Here’s the page for adverse action notices on a credit decision:

# Adverse Action Notices for Credit Decisions

**Domain:** fair-lending-cra
**Sources:** comps-260-consumer-credit-protection, ecfr-title12-part1002, cfpb-exam-ecoa
**Synthesized:** 2026-05-31

---

## Authority Chain

### Statute — 15 U.S.C. § 1691(d) / Equal Credit Opportunity Act [comps-260-...]
ECOA requires creditors to give a statement of reasons for adverse action, or
disclose the applicant's right to request those reasons. This is the statutory
basis later implemented in Regulation B.

> **Verbatim — 15 U.S.C. § 1691(d):**
> "Each applicant against whom adverse action is taken shall be entitled to a
> statement of reasons for such action from the creditor..."

### Regulation — 12 C.F.R. § 1002.9 [ecfr-title12-part1002]
Regulation B makes the notice mechanics operative: notify within 30 days, in
writing, with the action taken, the ECOA notice, the Federal regulator, and
either specific reasons or the right to request them...

### Examination Handbook — CFPB Exam Manual, ECOA [cfpb-exam-ecoa]
Examiners test whether notice workflows actually meet Reg B's timing and
content rules...

## Who this applies to

Any creditor under Regulation B — all depository charter types, mortgage
lenders, finance companies, and fintechs that extend credit. No product gate
applies; the duty turns on taking adverse action, not on the product...

## Clarifications

### specific-reasons
- **Ambiguity:** Is "did not meet underwriting standards" specific enough?
- **Resolved by:** 12 C.F.R. § 1002.9(b)(2)
- **Practical:** The notice must give the principal, specific reasons; generic
  references to internal standards or a failing score are not compliant.

The authority chain steps down the layers in order: the ECOA statute that creates the duty, Regulation B that sets the 30-day timing and required content, and the CFPB exam manual that shows how an examiner tests it.

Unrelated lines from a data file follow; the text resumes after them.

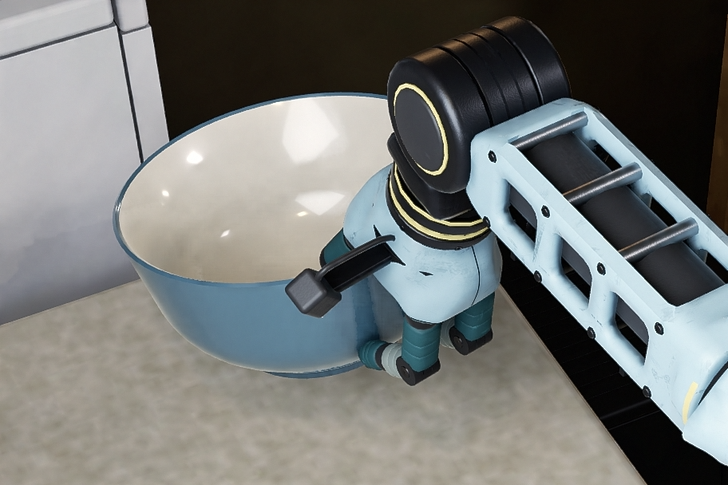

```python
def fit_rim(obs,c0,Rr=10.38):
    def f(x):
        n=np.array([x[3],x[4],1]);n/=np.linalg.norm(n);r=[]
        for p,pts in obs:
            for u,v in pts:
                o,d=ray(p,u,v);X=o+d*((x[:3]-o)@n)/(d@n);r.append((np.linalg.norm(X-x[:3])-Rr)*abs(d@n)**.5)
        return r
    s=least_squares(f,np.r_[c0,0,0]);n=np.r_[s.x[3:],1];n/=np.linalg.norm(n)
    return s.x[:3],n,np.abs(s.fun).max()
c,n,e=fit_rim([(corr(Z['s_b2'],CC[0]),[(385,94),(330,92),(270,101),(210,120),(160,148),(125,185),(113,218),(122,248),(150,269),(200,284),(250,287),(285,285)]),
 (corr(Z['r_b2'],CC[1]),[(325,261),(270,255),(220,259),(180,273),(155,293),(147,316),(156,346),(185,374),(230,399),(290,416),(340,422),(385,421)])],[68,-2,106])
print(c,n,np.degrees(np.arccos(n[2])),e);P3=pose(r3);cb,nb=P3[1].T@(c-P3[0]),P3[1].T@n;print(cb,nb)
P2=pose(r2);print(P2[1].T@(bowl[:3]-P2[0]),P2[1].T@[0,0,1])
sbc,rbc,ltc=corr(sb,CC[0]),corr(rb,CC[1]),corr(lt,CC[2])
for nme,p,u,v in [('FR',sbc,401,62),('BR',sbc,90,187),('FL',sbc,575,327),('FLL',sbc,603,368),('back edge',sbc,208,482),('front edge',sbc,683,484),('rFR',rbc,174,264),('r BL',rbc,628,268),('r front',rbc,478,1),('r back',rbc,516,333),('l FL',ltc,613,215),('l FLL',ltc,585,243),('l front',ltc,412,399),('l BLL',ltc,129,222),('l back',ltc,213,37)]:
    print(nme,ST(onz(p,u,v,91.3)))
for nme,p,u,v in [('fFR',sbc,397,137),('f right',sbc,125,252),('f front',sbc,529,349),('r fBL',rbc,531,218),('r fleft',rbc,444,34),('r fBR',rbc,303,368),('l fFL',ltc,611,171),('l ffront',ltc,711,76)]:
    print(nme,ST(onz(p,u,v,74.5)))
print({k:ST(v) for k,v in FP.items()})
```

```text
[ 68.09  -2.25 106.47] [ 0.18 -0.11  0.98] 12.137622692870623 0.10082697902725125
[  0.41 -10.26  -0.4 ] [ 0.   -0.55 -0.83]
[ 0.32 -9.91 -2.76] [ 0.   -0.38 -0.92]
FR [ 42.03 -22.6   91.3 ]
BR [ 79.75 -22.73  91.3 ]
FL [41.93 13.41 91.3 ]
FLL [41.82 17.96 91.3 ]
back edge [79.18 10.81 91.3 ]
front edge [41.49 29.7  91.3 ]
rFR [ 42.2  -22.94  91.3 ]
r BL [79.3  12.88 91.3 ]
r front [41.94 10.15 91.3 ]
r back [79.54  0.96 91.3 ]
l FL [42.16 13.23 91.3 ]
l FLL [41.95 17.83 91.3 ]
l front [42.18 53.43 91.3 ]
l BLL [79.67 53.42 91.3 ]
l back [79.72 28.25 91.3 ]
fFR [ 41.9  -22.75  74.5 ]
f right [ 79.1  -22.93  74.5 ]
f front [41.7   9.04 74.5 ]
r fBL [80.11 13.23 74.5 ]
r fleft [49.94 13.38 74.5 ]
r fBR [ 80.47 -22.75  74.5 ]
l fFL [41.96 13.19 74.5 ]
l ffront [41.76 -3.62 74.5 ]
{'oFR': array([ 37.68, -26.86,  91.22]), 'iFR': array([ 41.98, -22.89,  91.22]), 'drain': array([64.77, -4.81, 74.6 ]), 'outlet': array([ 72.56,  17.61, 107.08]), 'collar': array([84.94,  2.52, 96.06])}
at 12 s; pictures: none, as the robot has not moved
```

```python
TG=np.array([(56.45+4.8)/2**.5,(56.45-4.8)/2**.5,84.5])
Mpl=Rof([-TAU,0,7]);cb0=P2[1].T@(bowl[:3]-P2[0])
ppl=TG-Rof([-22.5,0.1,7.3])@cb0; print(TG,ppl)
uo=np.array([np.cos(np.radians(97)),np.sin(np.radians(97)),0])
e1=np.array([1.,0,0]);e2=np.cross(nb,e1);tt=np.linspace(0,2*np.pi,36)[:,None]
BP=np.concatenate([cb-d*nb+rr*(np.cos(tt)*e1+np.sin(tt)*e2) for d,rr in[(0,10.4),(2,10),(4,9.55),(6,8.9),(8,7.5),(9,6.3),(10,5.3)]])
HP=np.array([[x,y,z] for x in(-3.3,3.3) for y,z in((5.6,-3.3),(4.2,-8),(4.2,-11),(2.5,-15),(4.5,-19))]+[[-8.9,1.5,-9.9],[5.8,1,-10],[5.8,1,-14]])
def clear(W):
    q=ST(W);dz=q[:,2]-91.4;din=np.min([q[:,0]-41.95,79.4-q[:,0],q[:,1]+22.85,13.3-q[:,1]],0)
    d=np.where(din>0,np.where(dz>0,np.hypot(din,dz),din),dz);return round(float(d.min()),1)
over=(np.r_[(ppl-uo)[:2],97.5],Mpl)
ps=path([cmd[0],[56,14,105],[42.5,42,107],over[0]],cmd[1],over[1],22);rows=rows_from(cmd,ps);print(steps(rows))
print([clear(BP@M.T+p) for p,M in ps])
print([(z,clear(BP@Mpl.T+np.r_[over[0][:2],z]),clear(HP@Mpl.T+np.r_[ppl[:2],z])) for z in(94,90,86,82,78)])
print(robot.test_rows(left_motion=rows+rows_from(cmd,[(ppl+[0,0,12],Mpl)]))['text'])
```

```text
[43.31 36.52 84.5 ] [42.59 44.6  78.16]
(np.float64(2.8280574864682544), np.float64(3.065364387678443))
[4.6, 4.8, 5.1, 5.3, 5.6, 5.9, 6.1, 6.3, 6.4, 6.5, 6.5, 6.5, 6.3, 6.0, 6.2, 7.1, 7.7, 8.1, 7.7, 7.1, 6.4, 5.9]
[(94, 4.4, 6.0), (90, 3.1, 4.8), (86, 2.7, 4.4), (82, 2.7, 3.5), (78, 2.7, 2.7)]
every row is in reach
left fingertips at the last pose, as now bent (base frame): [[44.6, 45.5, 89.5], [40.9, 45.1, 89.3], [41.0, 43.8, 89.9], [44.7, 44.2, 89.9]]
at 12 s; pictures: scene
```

Each layer gets a plain read plus the verbatim source text, so nothing drifts from the words on the page. “Who this applies to” names who’s covered; “Clarifications” takes the questions that trip people up and gives the rule that settles each one.

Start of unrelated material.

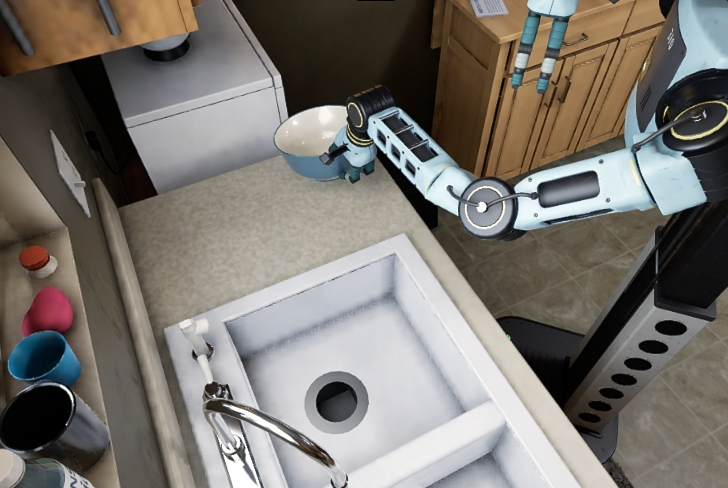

Every page follows that shape, and none ships without at least two layers of authority, so a lone statute with no implementing rule isn’t enough. Today the wiki runs to a few hundred pages, one per activity, often split by institution type so a national bank and a broker-dealer each get the version that fits. The agent gets context it can work with; the compliance team gets something it can check.

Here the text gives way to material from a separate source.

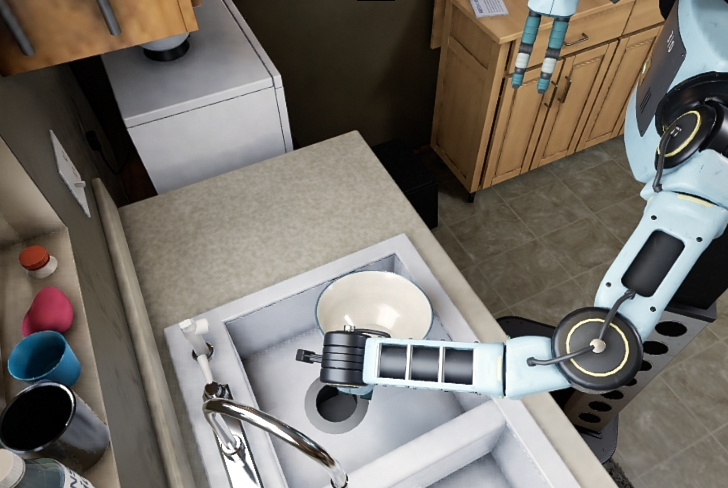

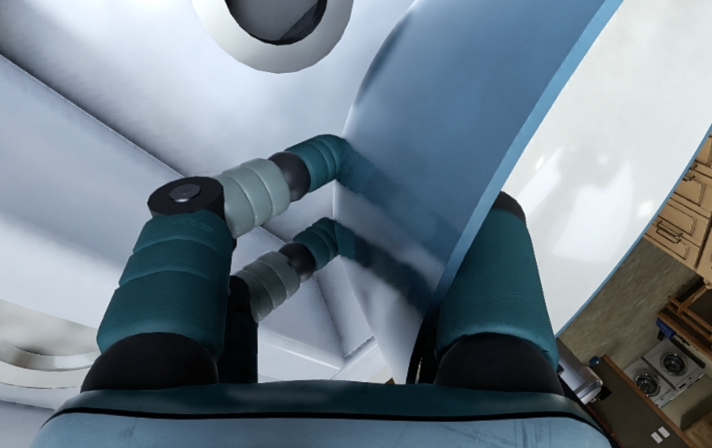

We run this in-house. Our compliance agents read the wiki before they work, so they start from the right map instead of hunting for it. In our own evaluations that cut tool calls by roughly 50% while holding the same 90%+ accuracy bar: fewer round trips through the raw regulations, the same quality of answer, because the context was already sorted.

The challenge

The biggest challenge is keeping all of this correct. A generated layer like this can drift: a page can cover too much, miss a source, overstate guidance, or apply a rule to the wrong kind of business, and sound confident in exactly the way a reviewer learns not to trust.

So we keep the format tight: sources listed, authority chain spelled out, conditions explicit, one place to update when a rule changes. But a few hundred pages is more than any team can hand-check every time a rule moves, so we built a linting agent that reviews every page: whether the sources still hold, whether each claim traces back, whether the applicability is right. Experts calibrate that linter. They review a sample, decide what correct looks like, and tune the agent until its judgment matches theirs. Then it runs across the whole wiki and catches drift before it reaches a compliance agent.

It’s the lesson we keep hitting with compliance AI: the model isn’t the whole system. It can draft, search, and reason over evidence, but the answer is only as good as what’s around it. Agents don’t need every regulation in the prompt. They need the right map before they act.